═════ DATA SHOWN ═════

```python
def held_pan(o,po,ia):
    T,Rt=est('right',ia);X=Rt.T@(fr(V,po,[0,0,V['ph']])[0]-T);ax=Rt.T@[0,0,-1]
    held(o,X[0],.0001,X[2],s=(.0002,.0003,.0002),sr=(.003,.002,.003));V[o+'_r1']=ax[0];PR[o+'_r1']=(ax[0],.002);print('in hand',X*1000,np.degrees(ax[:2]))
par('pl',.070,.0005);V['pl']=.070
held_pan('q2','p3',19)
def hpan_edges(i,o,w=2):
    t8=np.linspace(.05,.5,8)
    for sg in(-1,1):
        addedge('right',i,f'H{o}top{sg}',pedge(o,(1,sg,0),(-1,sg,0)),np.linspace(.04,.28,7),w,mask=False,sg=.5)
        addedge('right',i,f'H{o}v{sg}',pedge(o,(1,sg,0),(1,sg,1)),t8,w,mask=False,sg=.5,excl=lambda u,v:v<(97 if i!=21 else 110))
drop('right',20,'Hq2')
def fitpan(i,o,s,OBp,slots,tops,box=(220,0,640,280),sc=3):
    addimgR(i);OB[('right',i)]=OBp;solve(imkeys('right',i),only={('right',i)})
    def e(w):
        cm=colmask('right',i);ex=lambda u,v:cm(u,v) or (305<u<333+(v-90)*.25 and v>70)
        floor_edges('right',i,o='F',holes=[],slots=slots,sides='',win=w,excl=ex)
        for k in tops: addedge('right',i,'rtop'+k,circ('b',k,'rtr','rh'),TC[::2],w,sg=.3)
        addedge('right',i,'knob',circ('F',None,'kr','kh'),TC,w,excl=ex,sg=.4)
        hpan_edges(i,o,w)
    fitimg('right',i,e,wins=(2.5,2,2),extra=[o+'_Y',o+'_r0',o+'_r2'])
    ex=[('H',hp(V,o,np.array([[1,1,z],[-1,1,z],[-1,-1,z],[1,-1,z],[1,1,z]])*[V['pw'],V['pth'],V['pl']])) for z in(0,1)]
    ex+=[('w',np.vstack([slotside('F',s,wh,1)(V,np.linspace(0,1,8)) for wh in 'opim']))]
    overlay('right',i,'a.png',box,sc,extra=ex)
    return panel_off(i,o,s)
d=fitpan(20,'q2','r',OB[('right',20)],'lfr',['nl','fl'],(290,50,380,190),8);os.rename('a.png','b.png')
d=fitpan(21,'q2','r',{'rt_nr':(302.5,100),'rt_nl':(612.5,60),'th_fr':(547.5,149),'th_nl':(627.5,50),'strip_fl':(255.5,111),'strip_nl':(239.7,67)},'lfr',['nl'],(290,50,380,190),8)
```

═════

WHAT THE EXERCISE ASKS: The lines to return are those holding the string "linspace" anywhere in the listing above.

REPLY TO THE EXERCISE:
    t8=np.linspace(.05,.5,8)
        addedge('right',i,f'H{o}top{sg}',pedge(o,(1,sg,0),(-1,sg,0)),np.linspace(.04,.28,7),w,mask=False,sg=.5)
    ex+=[('w',np.vstack([slotside('F',s,wh,1)(V,np.linspace(0,1,8)) for wh in 'opim']))]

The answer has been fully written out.